Ezard's always had an affinity with pork, and the nam prik ong at Gingerboy, a Thai stir-fry of minced pork, holds its own: a layered hit of dried chilli, galangal, garlic and myriad other ingredients that produce a dark, aromatic dish cooked with tomatoes and garnished with toasted white sesame seeds. The dish is served on lettuce and herbs.
And for those who venture into Gingerboy early with young children - the informality of the place encourages the notion - crunchy fried salt-and-pepper chicken spare ribs, served with a pot of green chilli soy sauce, are outrageously moreish, a sophisticated mini KFC with a Sichuan pepper hit you shouldn't miss with a cold Thai beer.
I expect the menu will change frequently, but what you'll always get is Ezard's unerring sense of what sort of Asian dishes work well in this kind of modern environment. Anyone who has been through his second book, Lotus: Asian Flavours (Hardie Grant), which is based on his experiences in Hong Kong, China and Thailand, will know what sort of things might rotate on the Gingerboy carte.
Move up to 'larger courses' and the same cautious approach to flavour applies. The emphasis is on subtlety and balance.
A mussaman curry of duck legs is fragrant with cinnamon, coriander and dried chilli: the brown gravy is thickened with some starch from kipfler potatoes and whole shallots, the legs of duck garnished with fresh mint.
The whole fried snapper sits erect on the plate, draped with a dressing of roasted chilli and lime, accessorised at the end with warm coconut cream. The finishing touch is a little salad of onion and young coconut flesh with herbs including kaffir lime. It's one of those dishes that needs to be consumed the moment it arrives.
Elsewhere is a steamed sea bass dish that speaks with a Japanese accent - the dressing is based on mirin, ginger and soy - and another excellent pork offering: steamed and then coconut-grilled Kurobuta pork belly with a chilli/lime/peanut dressing and a topping of green mango salad. Very Thai in its inspiration.
And yes, the stir-fried stingray - a fish Ezard has been cooking at his premium restaurant for the past two years - may offer Irwin fans some kind of perverse revenge, but it marries very well with the spices and herbs of a green curry paste and a softening finishing drizzle of coconut cream.

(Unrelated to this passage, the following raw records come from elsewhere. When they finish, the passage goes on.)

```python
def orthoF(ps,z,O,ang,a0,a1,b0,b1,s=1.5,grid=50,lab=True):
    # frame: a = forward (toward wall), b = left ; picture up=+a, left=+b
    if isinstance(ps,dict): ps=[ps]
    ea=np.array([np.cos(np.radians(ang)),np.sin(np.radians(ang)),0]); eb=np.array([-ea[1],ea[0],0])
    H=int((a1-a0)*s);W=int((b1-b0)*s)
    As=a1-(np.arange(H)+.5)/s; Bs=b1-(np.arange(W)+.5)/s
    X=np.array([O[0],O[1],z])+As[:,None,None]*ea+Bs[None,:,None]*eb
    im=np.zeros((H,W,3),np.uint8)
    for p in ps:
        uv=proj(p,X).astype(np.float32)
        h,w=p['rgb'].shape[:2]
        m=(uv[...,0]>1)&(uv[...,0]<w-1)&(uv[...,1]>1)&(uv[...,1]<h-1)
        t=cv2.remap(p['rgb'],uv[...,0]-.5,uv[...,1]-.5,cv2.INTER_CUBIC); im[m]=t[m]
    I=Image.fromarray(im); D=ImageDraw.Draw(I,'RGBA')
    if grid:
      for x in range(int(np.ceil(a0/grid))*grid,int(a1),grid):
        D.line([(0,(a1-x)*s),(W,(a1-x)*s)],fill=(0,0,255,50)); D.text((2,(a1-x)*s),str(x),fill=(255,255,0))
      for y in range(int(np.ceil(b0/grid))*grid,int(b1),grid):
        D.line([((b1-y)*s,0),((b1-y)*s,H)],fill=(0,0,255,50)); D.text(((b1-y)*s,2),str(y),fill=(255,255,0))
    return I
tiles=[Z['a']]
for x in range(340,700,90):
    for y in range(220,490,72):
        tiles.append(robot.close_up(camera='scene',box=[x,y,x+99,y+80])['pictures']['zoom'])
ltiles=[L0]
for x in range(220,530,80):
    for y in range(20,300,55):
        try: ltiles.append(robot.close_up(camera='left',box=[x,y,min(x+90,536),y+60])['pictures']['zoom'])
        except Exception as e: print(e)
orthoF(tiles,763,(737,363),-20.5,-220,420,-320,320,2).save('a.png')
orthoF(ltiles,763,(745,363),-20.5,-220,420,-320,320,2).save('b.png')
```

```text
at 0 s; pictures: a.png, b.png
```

I'm less convinced about the overall success of the desserts, modern creations with Asian twists. And at $14.50, they're not cheap for what they are. A disc of firm coconut rice pudding, for example, is given a caramelised palm sugar finish and topped with pieces of mango rolled in a chilli sugar. I can take it or leave it. A dessert platter of five small versions of à la carte choices had me upping the thumbs to a tapioca brûlée pudding with an orb of mint sorbet, but less certain about the Chinese doughnut filled with raspberry chilli jam or the green steamed pandan dumpling - looking a bit like a steamed pork bun at yum cha - with a palm sugar and mandarin-peel gula Melaka (Malacca sugar) sauce.
I suspect desserts will receive less patronage here than at a more Western restaurant anyhow. Gingerboy is less the long lingering dinner than it is a quick, social lunch or pre-theatre bottle of wine and shared dishes with friends. In other words, it fits the modern Australian city-based lifestyle very well.
And crikey, that can't be a bad thing, can it?